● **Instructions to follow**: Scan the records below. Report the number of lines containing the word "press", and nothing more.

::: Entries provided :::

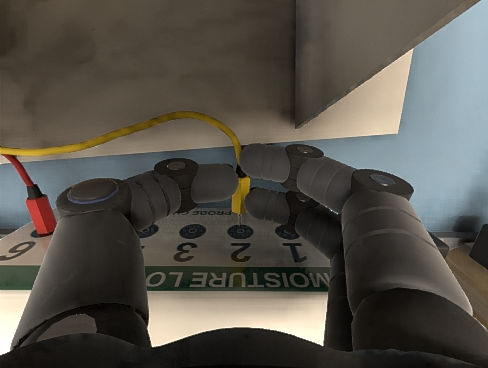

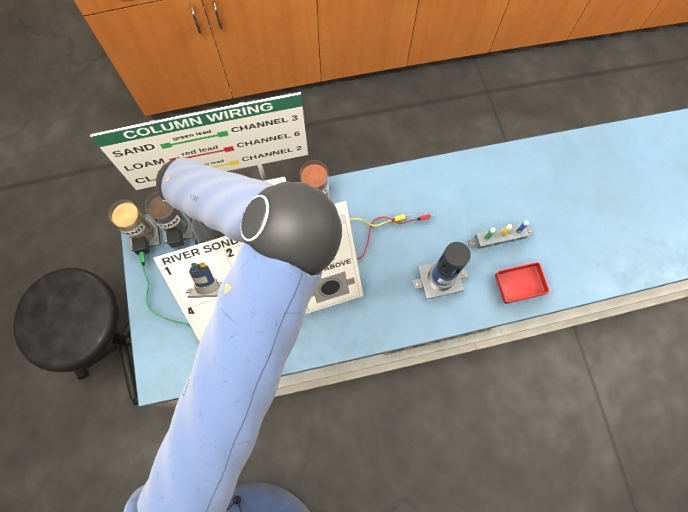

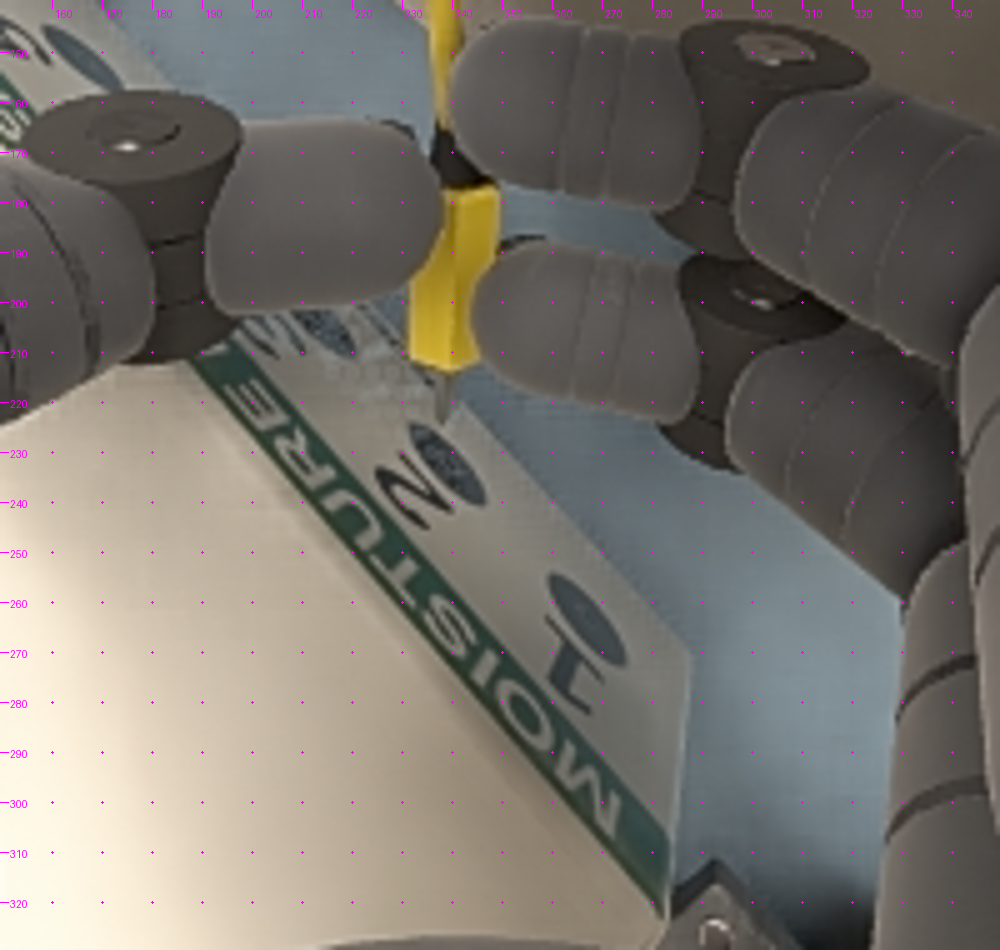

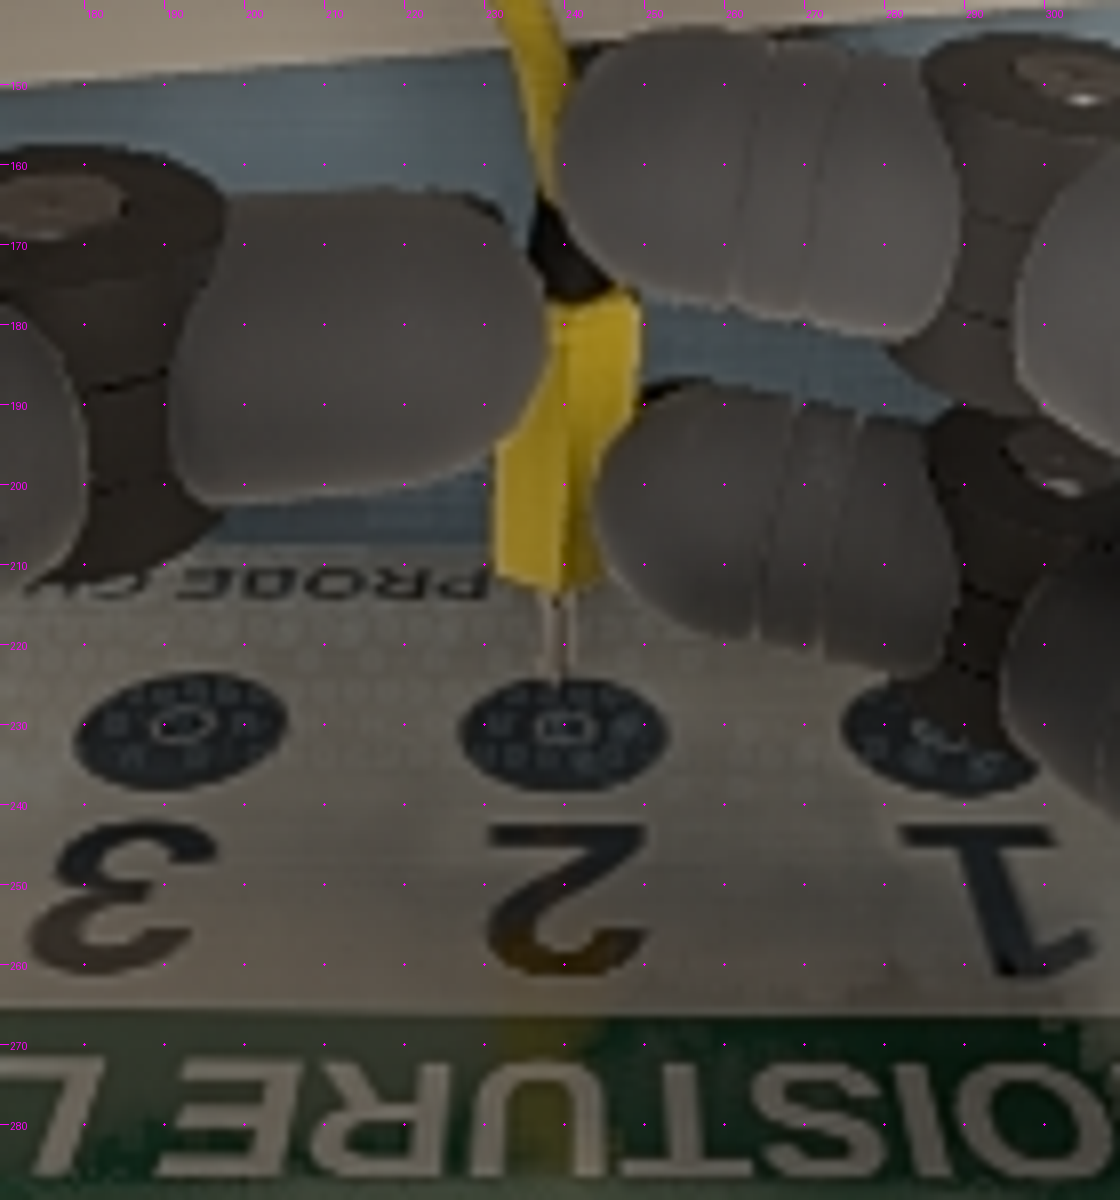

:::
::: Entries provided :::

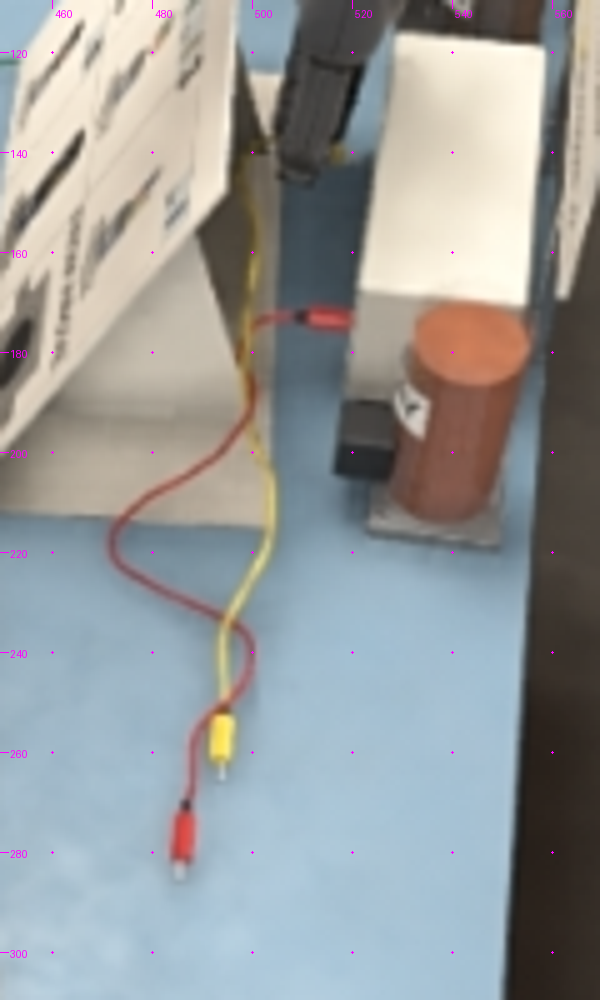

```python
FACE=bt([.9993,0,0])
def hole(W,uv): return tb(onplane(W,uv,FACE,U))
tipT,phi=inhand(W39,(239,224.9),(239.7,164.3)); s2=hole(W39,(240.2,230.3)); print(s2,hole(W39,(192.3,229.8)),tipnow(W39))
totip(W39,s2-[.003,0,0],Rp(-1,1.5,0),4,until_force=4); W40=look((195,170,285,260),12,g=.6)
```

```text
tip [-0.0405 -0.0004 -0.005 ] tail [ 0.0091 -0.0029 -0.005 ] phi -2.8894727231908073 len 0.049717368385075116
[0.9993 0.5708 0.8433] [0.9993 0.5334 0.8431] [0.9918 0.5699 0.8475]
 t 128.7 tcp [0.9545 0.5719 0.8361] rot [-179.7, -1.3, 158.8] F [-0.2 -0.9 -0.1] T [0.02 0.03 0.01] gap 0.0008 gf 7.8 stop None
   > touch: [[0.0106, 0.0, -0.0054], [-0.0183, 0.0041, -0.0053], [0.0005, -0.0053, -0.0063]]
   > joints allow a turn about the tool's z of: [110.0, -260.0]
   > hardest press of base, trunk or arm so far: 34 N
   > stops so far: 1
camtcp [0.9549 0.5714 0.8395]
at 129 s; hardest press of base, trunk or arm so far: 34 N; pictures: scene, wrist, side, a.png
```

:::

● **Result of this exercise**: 2